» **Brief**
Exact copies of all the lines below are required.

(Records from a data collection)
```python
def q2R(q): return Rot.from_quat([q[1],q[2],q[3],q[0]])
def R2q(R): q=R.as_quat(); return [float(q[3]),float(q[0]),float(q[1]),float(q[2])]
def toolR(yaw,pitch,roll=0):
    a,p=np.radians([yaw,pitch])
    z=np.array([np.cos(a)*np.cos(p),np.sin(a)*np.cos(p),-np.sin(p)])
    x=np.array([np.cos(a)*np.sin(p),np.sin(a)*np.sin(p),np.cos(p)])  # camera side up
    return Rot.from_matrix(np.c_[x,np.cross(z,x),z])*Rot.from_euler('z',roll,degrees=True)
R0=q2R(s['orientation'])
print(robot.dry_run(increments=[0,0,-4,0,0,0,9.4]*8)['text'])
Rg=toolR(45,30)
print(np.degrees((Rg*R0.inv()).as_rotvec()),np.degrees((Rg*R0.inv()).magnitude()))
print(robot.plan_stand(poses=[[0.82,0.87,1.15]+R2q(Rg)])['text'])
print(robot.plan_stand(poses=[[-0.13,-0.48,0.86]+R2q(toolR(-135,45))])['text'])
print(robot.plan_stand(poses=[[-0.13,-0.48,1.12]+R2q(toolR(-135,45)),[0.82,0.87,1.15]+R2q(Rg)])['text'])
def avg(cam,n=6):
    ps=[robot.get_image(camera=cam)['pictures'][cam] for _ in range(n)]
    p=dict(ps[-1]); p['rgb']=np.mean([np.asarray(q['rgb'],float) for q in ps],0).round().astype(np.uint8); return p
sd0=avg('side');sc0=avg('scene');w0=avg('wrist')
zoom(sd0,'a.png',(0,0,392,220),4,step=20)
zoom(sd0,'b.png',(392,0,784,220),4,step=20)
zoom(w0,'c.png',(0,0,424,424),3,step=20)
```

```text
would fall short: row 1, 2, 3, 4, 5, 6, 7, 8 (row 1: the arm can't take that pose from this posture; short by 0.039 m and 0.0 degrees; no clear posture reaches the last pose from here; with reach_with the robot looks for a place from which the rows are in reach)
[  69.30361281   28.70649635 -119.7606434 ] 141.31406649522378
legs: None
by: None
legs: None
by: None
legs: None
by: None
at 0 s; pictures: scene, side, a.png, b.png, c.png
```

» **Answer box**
```python
def q2R(q): return Rot.from_quat([q[1],q[2],q[3],q[0]])
def R2q(R): q=R.as_quat(); return [float(q[3]),float(q[0]),float(q[1]),float(q[2])]
def toolR(yaw,pitch,roll=0):
    a,p=np.radians([yaw,pitch])
    z=np.array([np.cos(a)*np.cos(p),np.sin(a)*np.cos(p),-np.sin(p)])
    x=np.array([np.cos(a)*np.sin(p),np.sin(a)*np.sin(p),np.cos(p)])  # camera side up
    return Rot.from_matrix(np.c_[x,np.cross(z,x),z])*Rot.from_euler('z',roll,degrees=True)
R0=q2R(s['orientation'])
print(robot.dry_run(increments=[0,0,-4,0,0,0,9.4]*8)['text'])
Rg=toolR(45,30)
print(np.degrees((Rg*R0.inv()).as_rotvec()),np.degrees((Rg*R0.inv()).magnitude()))
print(robot.plan_stand(poses=[[0.82,0.87,1.15]+R2q(Rg)])['text'])
print(robot.plan_stand(poses=[[-0.13,-0.48,0.86]+R2q(toolR(-135,45))])['text'])
print(robot.plan_stand(poses=[[-0.13,-0.48,1.12]+R2q(toolR(-135,45)),[0.82,0.87,1.15]+R2q(Rg)])['text'])
def avg(cam,n=6):
    ps=[robot.get_image(camera=cam)['pictures'][cam] for _ in range(n)]
    p=dict(ps[-1]); p['rgb']=np.mean([np.asarray(q['rgb'],float) for q in ps],0).round().astype(np.uint8); return p
sd0=avg('side');sc0=avg('scene');w0=avg('wrist')
zoom(sd0,'a.png',(0,0,392,220),4,step=20)
zoom(sd0,'b.png',(392,0,784,220),4,step=20)
zoom(w0,'c.png',(0,0,424,424),3,step=20)
```

```text
would fall short: row 1, 2, 3, 4, 5, 6, 7, 8 (row 1: the arm can't take that pose from this posture; short by 0.039 m and 0.0 degrees; no clear posture reaches the last pose from here; with reach_with the robot looks for a place from which the rows are in reach)
[  69.30361281   28.70649635 -119.7606434 ] 141.31406649522378
legs: None
by: None
legs: None
by: None
legs: None
by: None
at 0 s; pictures: scene, side, a.png, b.png, c.png
```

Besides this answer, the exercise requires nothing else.